When husband and wife divorce and one of them is the owner of a business, there is a special playbook experienced divorce attorneys use to properly assess and divide business assets. Whether a business is community property subject to division depends on whether the business and its income occur prior to or during the marriage. When businesses have valid and enforceable operating agreements and bylaws, there are additional elements to division. When the business is divisible community property, a business valuation should identify current and future values of business assets subject to division in divorce. In many cases, it is impractical and impossible to divide a business, in which case a buyout or alternate division can be used to make husband or wife whole.

Community property matters

Texas is a community property state and the Family Code specifies that which is not community property, assumed as owned equally by husband and wife, is separate property, which is wholly owned and retained by its owner in a divorce. Property and assets owned or claimed by a spouse prior to marriage, or that which is received by gift, devise, descent or by a personal injury award are separate property as a matter of law and are not subject to division in a divorce. If the husband or wife owned a business prior to marriage, they retain it wholly in a divorce. Of course, the income from the business is subject to assessment for purposes of child or spousal support, if applicable. If the business interest is acquired during the marriage, community property rules apply and the business is subject to division.

Business organizations and valuations

When a business is formed or a spouse obtains an interest in a business during a marriage and it is considered community property, there are several steps involved in identifying the value of the owner’s interest. The first step must be obtaining and examining all business documents that define the ownership and operation of the business organization. There may be multiple owners with current and future vested interests in the business, often identified as percentages of the business assets and profits. If a business operating agreement addresses spouses and divorce situations, the rules of contract law may apply and be considered in the divorce process.

Business valuations are necessary to determine how much a business or a percentage of ownership is worth, in real dollars and future income and options. Referring back to the operating agreement, if any, compensation to an owner can include future profits, bonuses and shares of stock. A business may operate in with negative equity for years, paying salaries with business loans. The assets of a business include more than the value of the building, inventory and cash in the bank. Goodwill in the community and future earning capacity must be assigned a dollar value by a professional who makes calculations and determines the cash value of an individual’s whole or partial ownership interest. The business valuator and their report are frequently cited in the divorce and at hearing or trial on financial matters.
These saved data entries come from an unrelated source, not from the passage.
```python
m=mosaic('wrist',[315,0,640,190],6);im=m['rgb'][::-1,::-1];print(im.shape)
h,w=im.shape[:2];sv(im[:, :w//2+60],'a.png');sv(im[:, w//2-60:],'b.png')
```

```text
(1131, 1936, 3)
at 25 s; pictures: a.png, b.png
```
Buying out your spouse to make them whole

If a business interest is determined to be community property subject to division the non-owner spouse is due their share of that business interest. Dividing a business or interest therein is not a practical solution in most cases, and a buyout is appropriate. If husband or wife owes the other $100,000 for their equitable share of a community property business asset, they might offset that debt by allowing the other to retain an equal amount of other cash assets or share of the proceeds of a marital residence, for example. Pensions and spousal maintenance can also be used in the financial calculations used to make spouses whole in the divorce.
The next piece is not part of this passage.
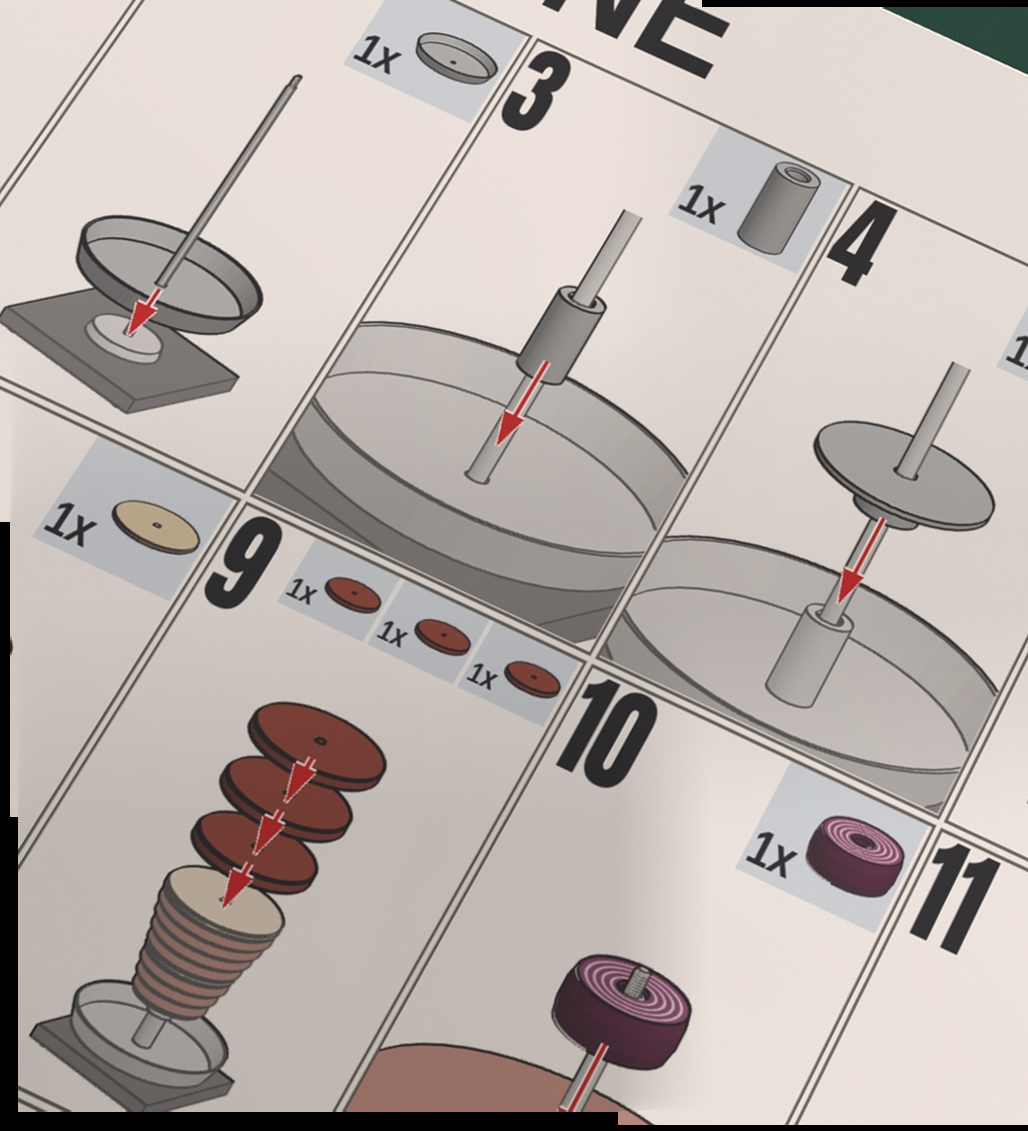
When husband or wife owns a business and the other spouse works to build or maintain the business, they may be due a credit in value of such efforts. In the Texas Family Code, a claim for reimbursement may include, “inadequate compensation for the time, toil, talent, and effort of a spouse by a business entity under the control and direction of that spouse.

Dallas and Collin County Board Certified divorce and family law attorney, Mark Scroggins, along with their team at Scroggins Law Group advise and represent husbands and wives with business ownership interests, in complex and often high-net worth divorce cases.
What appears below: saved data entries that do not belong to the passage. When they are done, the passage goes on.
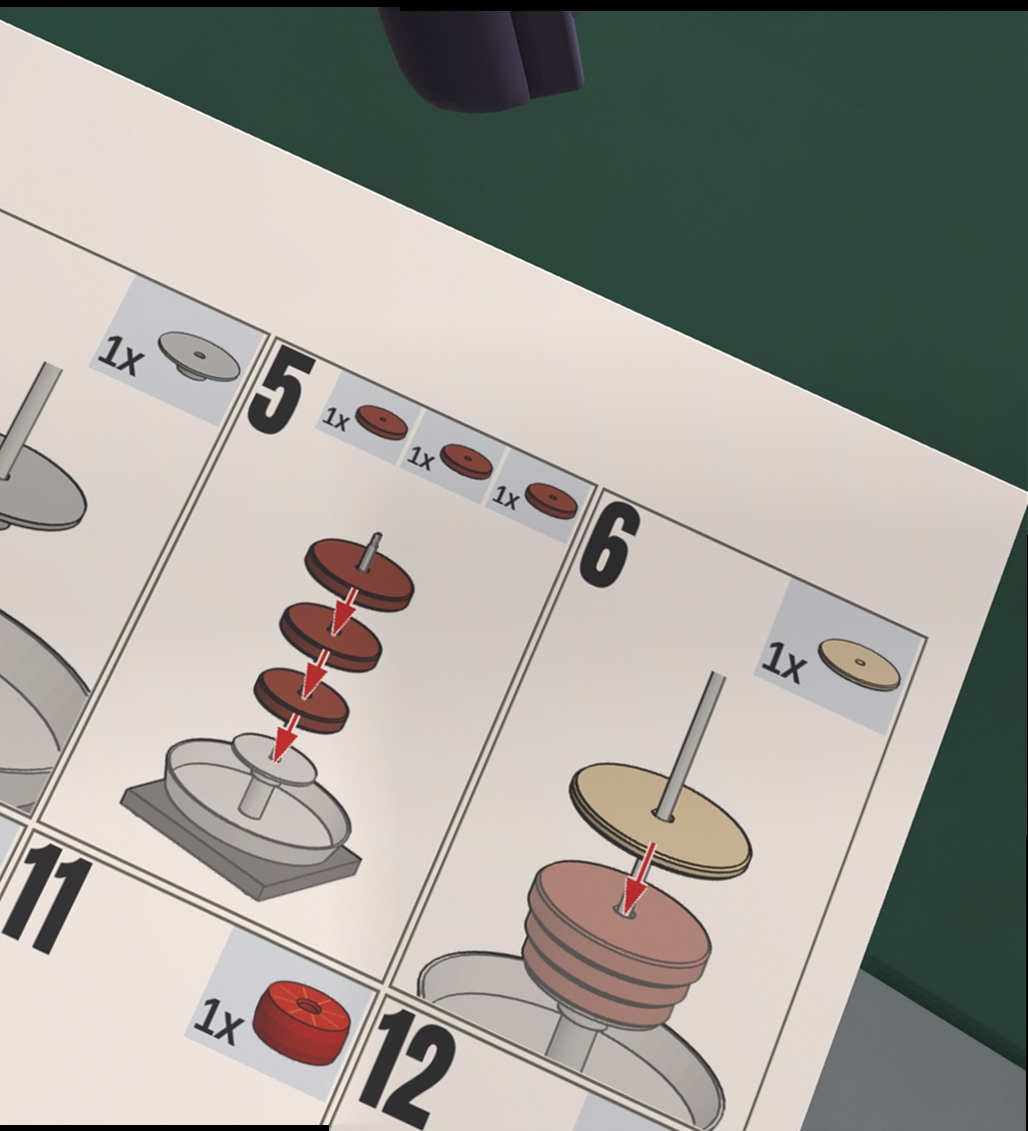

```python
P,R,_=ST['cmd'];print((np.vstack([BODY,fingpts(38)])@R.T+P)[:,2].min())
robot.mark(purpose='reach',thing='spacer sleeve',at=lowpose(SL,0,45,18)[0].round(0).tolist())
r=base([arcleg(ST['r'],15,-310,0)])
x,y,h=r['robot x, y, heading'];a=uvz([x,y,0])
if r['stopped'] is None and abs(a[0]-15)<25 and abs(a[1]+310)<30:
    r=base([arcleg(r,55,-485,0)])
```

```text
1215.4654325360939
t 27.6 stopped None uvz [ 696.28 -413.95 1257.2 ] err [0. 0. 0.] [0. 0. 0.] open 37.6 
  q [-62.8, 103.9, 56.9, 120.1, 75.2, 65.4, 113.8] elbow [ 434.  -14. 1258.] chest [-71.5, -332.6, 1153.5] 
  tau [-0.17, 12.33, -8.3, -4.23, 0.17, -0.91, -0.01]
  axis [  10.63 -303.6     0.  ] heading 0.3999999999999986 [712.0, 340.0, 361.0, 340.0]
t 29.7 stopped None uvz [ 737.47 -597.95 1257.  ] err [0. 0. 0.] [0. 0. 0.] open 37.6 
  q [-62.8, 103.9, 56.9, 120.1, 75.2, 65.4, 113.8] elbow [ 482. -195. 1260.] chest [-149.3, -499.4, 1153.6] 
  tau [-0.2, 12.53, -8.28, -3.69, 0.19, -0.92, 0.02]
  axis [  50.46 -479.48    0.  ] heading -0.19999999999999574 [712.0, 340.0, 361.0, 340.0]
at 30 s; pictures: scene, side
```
At Scroggins Law Group, our Dallas and Collin County divorce attorneys have more than over 24 years of collective experience with family law cases. When you retain our firm, you can trust that your case is in the hands of a highly skilled, dedicated professional. we understand the unique challenges of a high value divorce case, and more importantly, have the knowledge and experience you need on your side. Call us today to learn more about Texas divorce and family law: (214) 469-3100.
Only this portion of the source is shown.